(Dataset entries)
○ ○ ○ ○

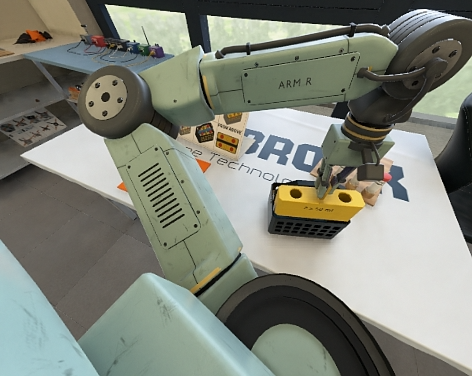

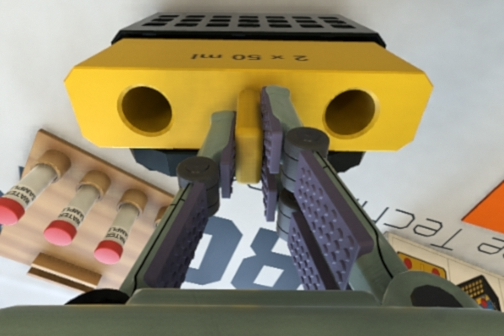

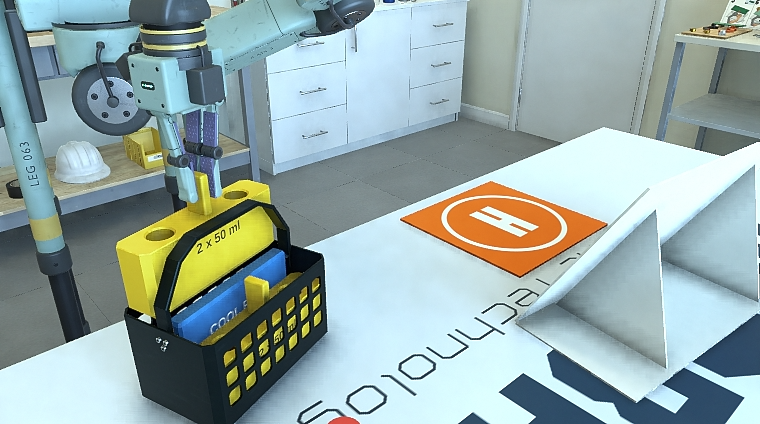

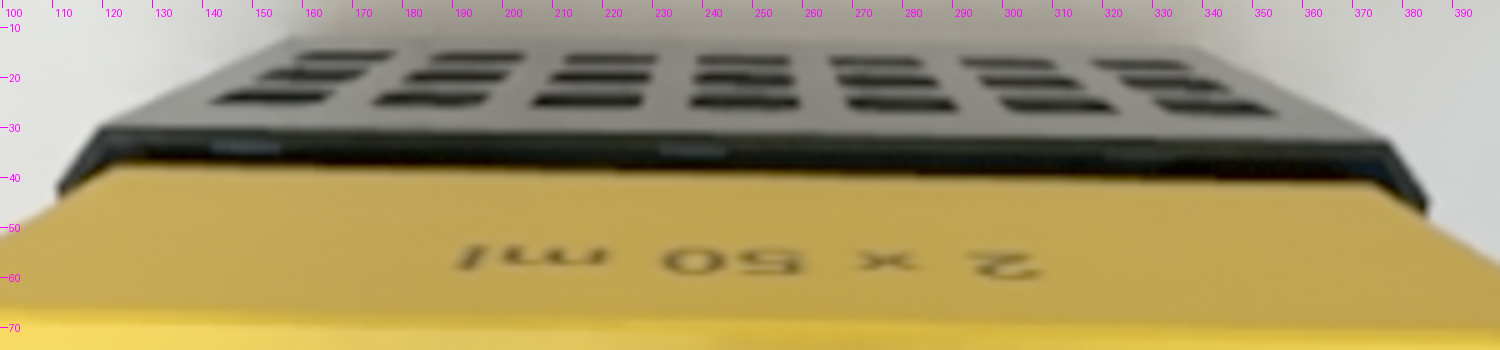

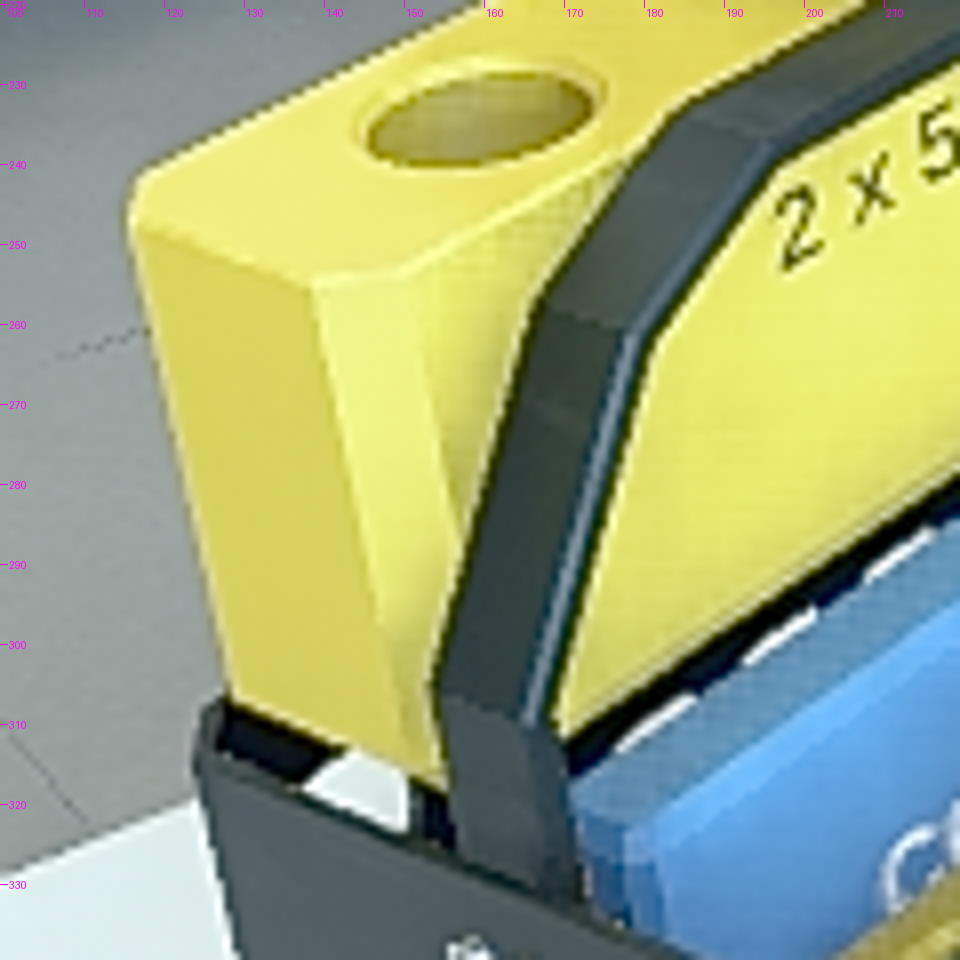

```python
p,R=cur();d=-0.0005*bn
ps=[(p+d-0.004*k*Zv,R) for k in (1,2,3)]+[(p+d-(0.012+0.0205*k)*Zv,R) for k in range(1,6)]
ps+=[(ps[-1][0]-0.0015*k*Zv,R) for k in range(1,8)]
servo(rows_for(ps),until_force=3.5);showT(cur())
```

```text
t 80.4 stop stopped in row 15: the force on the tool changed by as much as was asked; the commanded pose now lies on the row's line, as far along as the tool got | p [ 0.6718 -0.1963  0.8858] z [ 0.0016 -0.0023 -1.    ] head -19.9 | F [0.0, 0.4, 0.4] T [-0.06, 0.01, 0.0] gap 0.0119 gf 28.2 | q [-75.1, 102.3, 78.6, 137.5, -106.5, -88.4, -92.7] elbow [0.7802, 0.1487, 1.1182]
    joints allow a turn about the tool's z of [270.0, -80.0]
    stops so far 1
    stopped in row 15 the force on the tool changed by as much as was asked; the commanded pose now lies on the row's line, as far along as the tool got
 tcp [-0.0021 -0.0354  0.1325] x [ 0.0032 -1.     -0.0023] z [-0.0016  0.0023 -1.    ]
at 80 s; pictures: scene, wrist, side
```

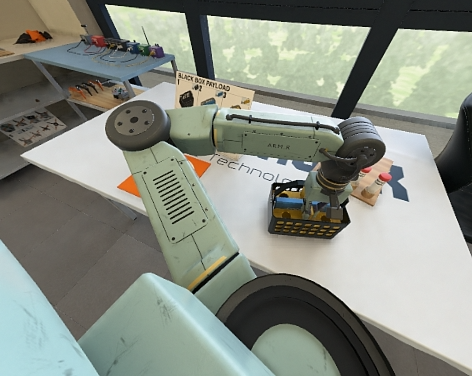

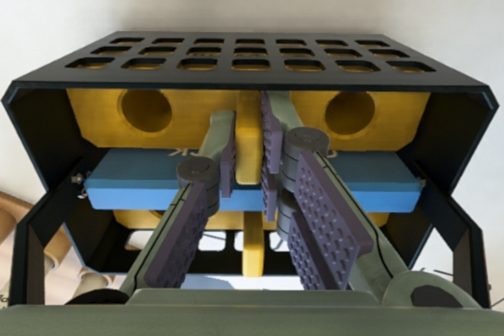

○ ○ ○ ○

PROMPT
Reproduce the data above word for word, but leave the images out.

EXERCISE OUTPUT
```python
p,R=cur();d=-0.0005*bn
ps=[(p+d-0.004*k*Zv,R) for k in (1,2,3)]+[(p+d-(0.012+0.0205*k)*Zv,R) for k in range(1,6)]
ps+=[(ps[-1][0]-0.0015*k*Zv,R) for k in range(1,8)]
servo(rows_for(ps),until_force=3.5);showT(cur())
```

```text
t 80.4 stop stopped in row 15: the force on the tool changed by as much as was asked; the commanded pose now lies on the row's line, as far along as the tool got | p [ 0.6718 -0.1963  0.8858] z [ 0.0016 -0.0023 -1.    ] head -19.9 | F [0.0, 0.4, 0.4] T [-0.06, 0.01, 0.0] gap 0.0119 gf 28.2 | q [-75.1, 102.3, 78.6, 137.5, -106.5, -88.4, -92.7] elbow [0.7802, 0.1487, 1.1182]
    joints allow a turn about the tool's z of [270.0, -80.0]
    stops so far 1
    stopped in row 15 the force on the tool changed by as much as was asked; the commanded pose now lies on the row's line, as far along as the tool got
 tcp [-0.0021 -0.0354  0.1325] x [ 0.0032 -1.     -0.0023] z [-0.0016  0.0023 -1.    ]
at 80 s; pictures: scene, wrist, side
```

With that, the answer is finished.